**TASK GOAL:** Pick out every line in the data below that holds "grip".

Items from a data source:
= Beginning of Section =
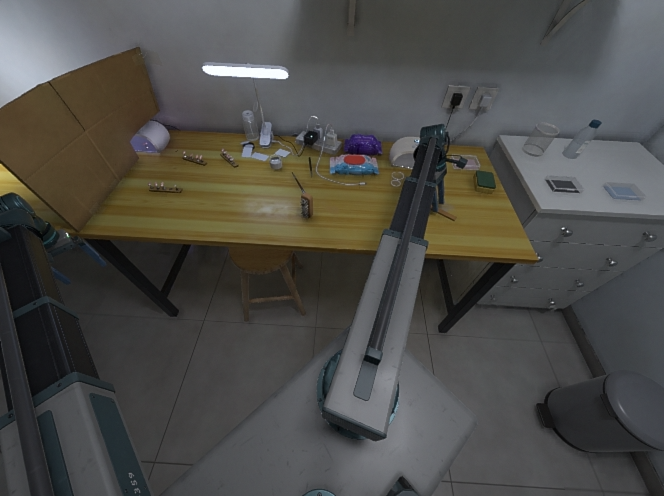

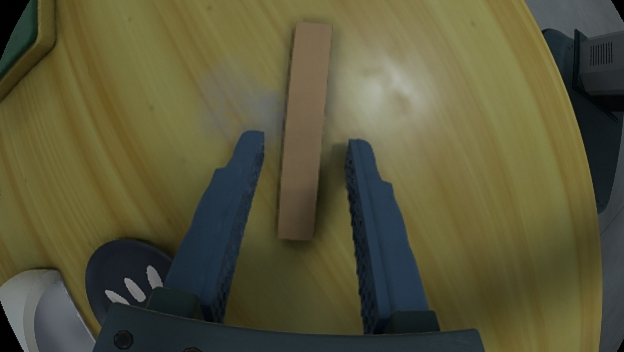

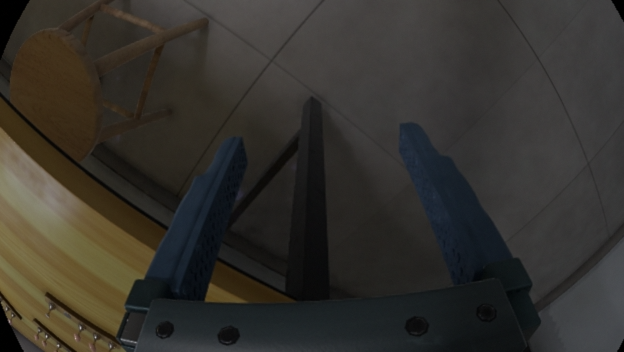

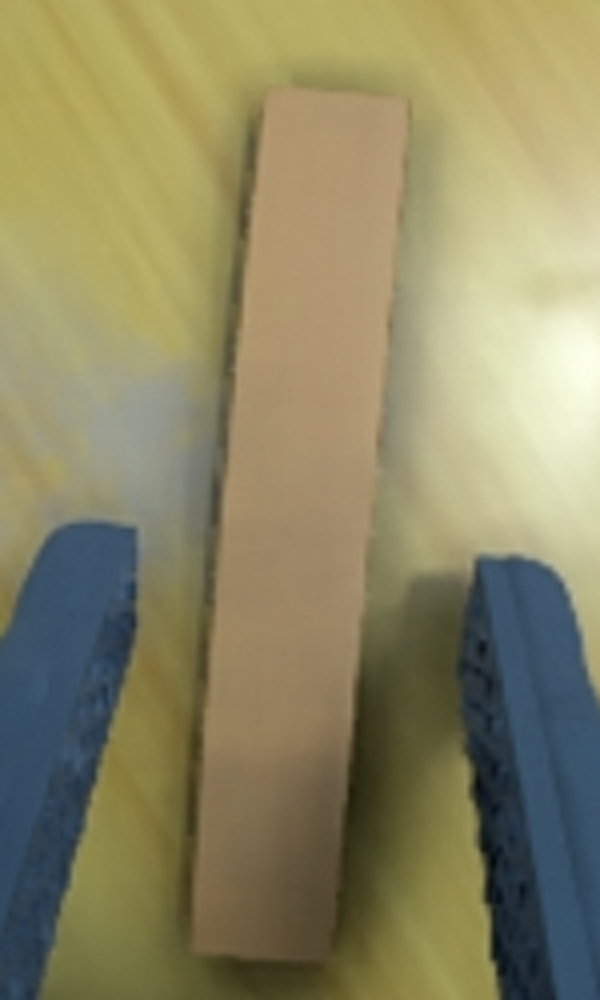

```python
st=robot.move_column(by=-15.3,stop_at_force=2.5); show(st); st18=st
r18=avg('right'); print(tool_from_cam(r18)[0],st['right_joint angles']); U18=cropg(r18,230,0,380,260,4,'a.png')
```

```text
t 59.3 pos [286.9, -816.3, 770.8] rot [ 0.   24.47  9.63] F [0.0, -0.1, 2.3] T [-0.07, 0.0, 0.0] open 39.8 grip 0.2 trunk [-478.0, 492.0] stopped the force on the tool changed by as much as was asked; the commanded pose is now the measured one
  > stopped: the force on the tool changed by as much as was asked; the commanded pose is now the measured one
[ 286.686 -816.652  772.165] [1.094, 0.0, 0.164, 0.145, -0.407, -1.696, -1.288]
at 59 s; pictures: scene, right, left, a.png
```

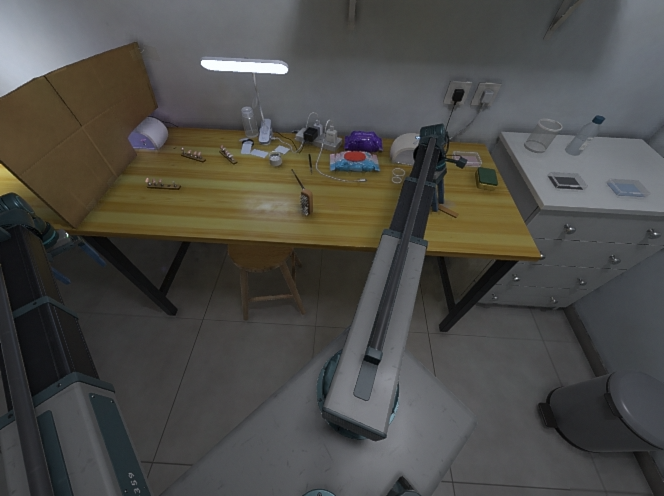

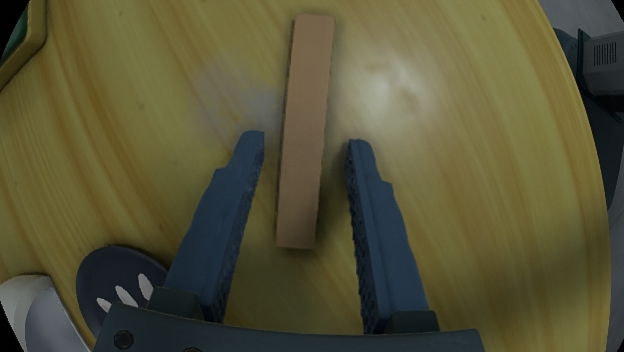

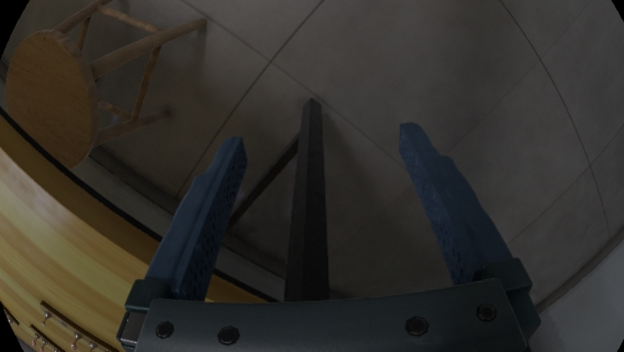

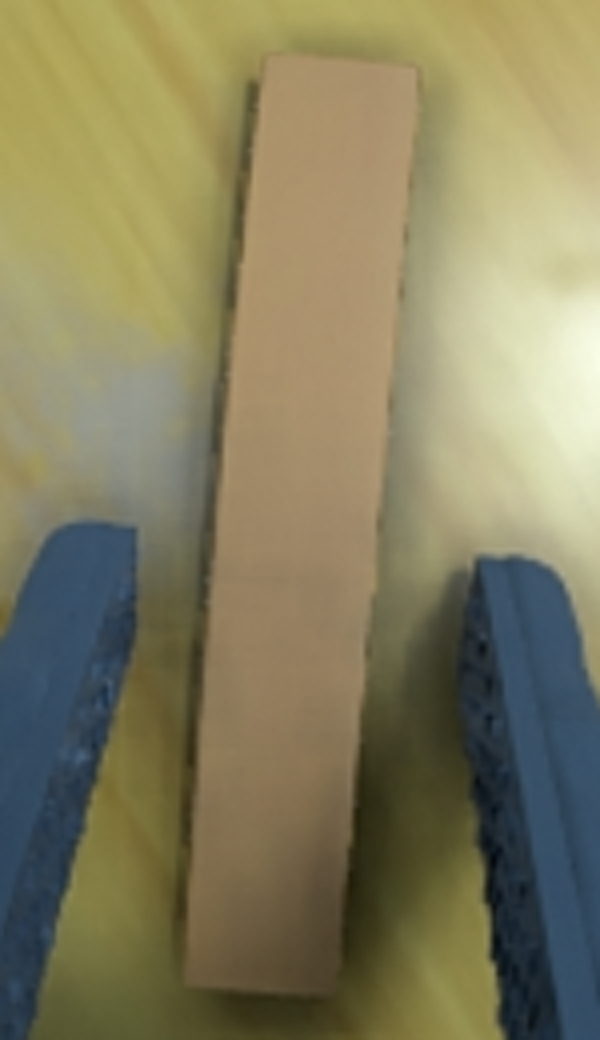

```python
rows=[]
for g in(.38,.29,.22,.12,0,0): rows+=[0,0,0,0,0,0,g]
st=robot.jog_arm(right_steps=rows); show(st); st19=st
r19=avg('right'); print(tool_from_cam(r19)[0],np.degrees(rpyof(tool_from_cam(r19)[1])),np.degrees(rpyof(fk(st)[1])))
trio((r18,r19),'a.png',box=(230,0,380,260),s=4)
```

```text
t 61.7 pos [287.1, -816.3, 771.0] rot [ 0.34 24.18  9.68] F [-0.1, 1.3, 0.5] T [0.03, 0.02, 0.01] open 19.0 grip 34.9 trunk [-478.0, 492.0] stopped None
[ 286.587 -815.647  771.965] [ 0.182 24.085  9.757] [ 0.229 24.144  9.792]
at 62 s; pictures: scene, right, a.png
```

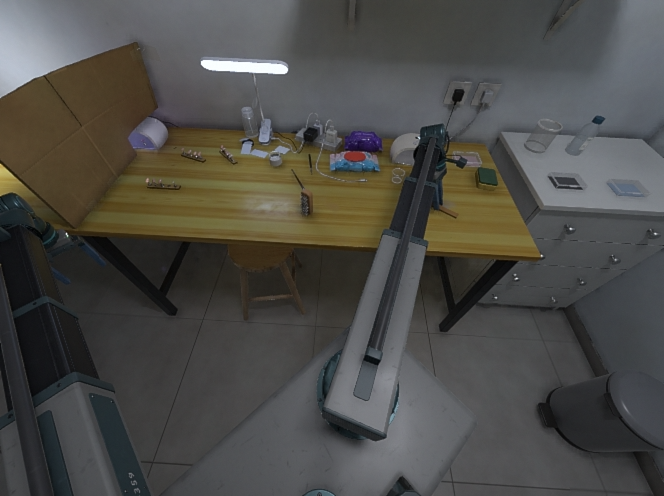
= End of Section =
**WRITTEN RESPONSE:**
t 59.3 pos [286.9, -816.3, 770.8] rot [ 0.   24.47  9.63] F [0.0, -0.1, 2.3] T [-0.07, 0.0, 0.0] open 39.8 grip 0.2 trunk [-478.0, 492.0] stopped the force on the tool changed by as much as was asked; the commanded pose is now the measured one
t 61.7 pos [287.1, -816.3, 771.0] rot [ 0.34 24.18  9.68] F [-0.1, 1.3, 0.5] T [0.03, 0.02, 0.01] open 19.0 grip 34.9 trunk [-478.0, 492.0] stopped None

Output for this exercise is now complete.